Klobuchar passed bipartisan legislation she introduced with Senator Roy Blunt (R-MO) to help families who adopt abroad correct errors to birth certificates. Previously U.S. Citizenship and Immigration Services (USCIS) would not recognize state court orders to amend a child’s birth date, forcing families to seek a correction from the adoptee’s country of birth or have two official birth dates for their adopted child. The Accuracy for Adoptees Act authorizes USCIS to recognize state court orders and cut red tape for adoptive families.

Boosting tourism to Minnesota and the U.S.
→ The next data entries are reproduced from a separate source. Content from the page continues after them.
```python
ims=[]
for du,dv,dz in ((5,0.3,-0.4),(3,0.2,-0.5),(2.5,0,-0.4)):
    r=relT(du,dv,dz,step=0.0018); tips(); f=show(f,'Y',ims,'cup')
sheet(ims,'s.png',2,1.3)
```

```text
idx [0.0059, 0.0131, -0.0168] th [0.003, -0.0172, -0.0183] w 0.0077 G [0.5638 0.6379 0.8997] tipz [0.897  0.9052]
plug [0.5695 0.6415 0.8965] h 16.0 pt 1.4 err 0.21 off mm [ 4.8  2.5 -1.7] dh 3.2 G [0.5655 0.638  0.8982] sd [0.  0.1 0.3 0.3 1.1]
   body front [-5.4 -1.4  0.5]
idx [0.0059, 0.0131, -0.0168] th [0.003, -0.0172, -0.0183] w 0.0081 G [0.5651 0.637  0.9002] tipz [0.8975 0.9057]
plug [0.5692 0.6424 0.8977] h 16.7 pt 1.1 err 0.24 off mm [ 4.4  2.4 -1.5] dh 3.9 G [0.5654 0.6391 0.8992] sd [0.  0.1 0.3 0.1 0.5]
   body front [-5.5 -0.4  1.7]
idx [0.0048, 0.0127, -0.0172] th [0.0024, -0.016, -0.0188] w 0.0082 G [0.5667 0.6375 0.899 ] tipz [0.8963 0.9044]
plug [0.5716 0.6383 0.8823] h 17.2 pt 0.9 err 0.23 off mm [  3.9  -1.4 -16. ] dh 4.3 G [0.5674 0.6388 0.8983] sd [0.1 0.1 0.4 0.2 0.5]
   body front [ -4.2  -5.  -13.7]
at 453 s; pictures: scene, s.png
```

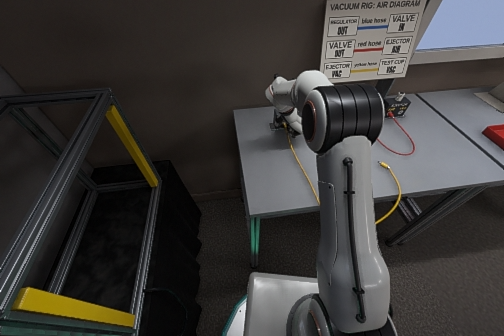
Klobuchar worked with Senator Roy Blunt (R-MO) to pass bipartisan legislation they introduced to reauthorize Brand USA and help boost international tourism to the United States. The Senators’ legislation reauthorizes Brand USA, a public-private partnership that enhances tourism in Minnesota and across the country by promoting international travel to the United States. In 2013, Brand USA generated 1.1 million additional international visitors who spent an estimated $3.4 billion, strengthening local businesses and stimulating economic growth.

Improving the lives of patients with muscular dystrophy

Klobuchar introduced and passed bipartisan legislation with Senator Roger Wicker (R-MS) to help improve the lives of patients with muscular dystrophy. The Senators’ legislation will update and improve current law, the Paul D. Wellstone Muscular Dystrophy Community Assistance, Research & Education (MD CARE) Act, which supports medical research and policies to improve treatments and quality of life for muscular dystrophy patients.

Giving farmers a voice in EPA decisions

The 2014 Farm Bill included a provision Klobuchar pushed for to give farmers a greater say over regulations affecting agriculture. The provision is similar to legislation Klobuchar introduced to increase agriculture’s presence on the Environmental Protection Agency’s (EPA) Science Advisory Board and creates a new Agriculture standing committee on the Science Advisory Board. The new standing committee will provide scientific advice on decisions that have a major impact on agriculture, as well as provide testimony to congressional committees when needed.